半年も経ってから漸く自分の番に回ってきた。キャンセルしようと思ったぐらいバッドタイミング。長編の小説を七割ほど書きあげた頃であったからだ。あと三分の一で区切りと言うところで水を差された。けど、次を待っていたらいつになる事やら、と思い中断して先にこの本を読んでしまおうと決めたのだ。
読み終えてみてから思うに驚いた、これぞ本物、人生の道標を綴った本と言える!
ただし、経済に多少詳しくないと読みにくい。

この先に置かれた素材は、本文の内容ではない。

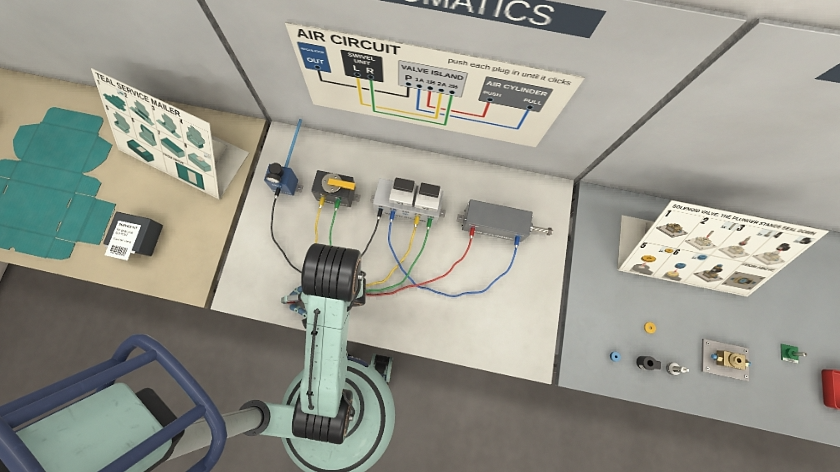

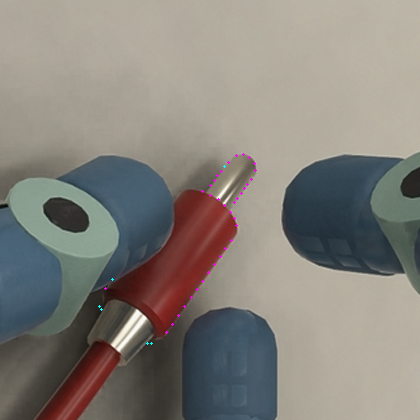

わたくしのように年を取ってから読んでもさほど参考にはならないが、これを若い人が読んでいなかったなら、それこそ後悔するであろう。わたくしは、茨のような明日の未来を残してしまったことを大人として、つくづく後悔している。然るに、所詮自分如きがあくせくしたとてどれほどの事が出来よう? ただただ、後輩たちに道を間違って欲しくないと願うだけである。
この本こそ買っていつでも座右に置いて、紐解きたくなる本であった。
ウォーレン・バフェットと言う人は世界一優れた投資家で、今もバリバリの投資家であり、世界一の投資顧問会社、バークシャー・ハザウェイのCEOなのである。今でもこの会社の株主総会の際にバフェットの書簡をバイブルのようにして読んでいる投資家が山ほどいる。慈善家である。十一歳の頃に新聞配達をすることから世の中の仕組みを知り、金の殖やし方を理解したIQ二〇〇を超える天才である。ただし、ある一面に限っての事である。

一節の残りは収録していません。